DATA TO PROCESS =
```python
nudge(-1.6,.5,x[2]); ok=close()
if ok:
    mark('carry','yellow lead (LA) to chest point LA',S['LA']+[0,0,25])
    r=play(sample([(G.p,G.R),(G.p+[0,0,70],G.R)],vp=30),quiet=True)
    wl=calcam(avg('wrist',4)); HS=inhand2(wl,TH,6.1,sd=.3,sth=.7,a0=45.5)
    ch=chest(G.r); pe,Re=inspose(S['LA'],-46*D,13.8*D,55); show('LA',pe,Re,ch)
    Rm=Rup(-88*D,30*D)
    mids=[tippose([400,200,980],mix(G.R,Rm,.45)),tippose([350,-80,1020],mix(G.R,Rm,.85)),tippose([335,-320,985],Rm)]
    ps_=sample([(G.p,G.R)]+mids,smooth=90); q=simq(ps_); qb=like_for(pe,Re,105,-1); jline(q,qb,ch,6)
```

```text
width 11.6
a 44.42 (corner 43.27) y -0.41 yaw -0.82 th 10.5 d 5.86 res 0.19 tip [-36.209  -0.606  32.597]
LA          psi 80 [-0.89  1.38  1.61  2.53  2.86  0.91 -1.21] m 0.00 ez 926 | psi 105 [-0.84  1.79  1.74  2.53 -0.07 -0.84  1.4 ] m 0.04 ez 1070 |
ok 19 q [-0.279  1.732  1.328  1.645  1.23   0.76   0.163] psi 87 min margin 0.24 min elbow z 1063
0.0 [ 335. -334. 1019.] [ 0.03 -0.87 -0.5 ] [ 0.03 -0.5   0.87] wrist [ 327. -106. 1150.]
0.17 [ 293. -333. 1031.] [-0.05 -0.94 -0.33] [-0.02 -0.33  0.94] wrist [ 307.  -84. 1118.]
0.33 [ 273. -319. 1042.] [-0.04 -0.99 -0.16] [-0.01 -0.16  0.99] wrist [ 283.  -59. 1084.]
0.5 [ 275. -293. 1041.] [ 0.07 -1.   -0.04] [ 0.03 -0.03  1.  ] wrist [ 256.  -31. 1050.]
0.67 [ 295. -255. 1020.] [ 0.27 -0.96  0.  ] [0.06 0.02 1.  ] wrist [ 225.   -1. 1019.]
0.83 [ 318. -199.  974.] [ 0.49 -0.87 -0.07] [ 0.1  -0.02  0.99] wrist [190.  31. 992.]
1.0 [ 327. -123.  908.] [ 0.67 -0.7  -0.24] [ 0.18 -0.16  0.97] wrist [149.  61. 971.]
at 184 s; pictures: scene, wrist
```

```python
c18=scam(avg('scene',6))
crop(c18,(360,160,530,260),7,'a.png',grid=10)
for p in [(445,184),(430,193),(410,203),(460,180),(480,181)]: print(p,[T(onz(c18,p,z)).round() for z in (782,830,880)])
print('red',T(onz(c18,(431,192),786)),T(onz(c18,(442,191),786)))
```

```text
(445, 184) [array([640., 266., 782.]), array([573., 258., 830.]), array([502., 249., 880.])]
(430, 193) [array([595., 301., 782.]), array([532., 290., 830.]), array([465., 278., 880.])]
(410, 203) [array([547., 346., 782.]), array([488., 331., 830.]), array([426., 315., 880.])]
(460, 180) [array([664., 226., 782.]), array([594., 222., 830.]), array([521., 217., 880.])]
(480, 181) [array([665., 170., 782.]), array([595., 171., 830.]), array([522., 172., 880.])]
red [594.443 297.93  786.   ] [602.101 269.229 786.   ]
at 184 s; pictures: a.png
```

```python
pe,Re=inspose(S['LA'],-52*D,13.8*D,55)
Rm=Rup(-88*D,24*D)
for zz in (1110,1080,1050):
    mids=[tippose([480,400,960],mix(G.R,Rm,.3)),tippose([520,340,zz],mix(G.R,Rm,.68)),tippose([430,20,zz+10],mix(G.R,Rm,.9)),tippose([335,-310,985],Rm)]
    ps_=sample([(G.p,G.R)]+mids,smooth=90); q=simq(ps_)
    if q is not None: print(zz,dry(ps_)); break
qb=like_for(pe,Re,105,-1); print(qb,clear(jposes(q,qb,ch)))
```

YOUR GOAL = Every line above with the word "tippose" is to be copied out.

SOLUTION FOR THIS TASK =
    mids=[tippose([400,200,980],mix(G.R,Rm,.45)),tippose([350,-80,1020],mix(G.R,Rm,.85)),tippose([335,-320,985],Rm)]
    mids=[tippose([480,400,960],mix(G.R,Rm,.3)),tippose([520,340,zz],mix(G.R,Rm,.68)),tippose([430,20,zz+10],mix(G.R,Rm,.9)),tippose([335,-310,985],Rm)]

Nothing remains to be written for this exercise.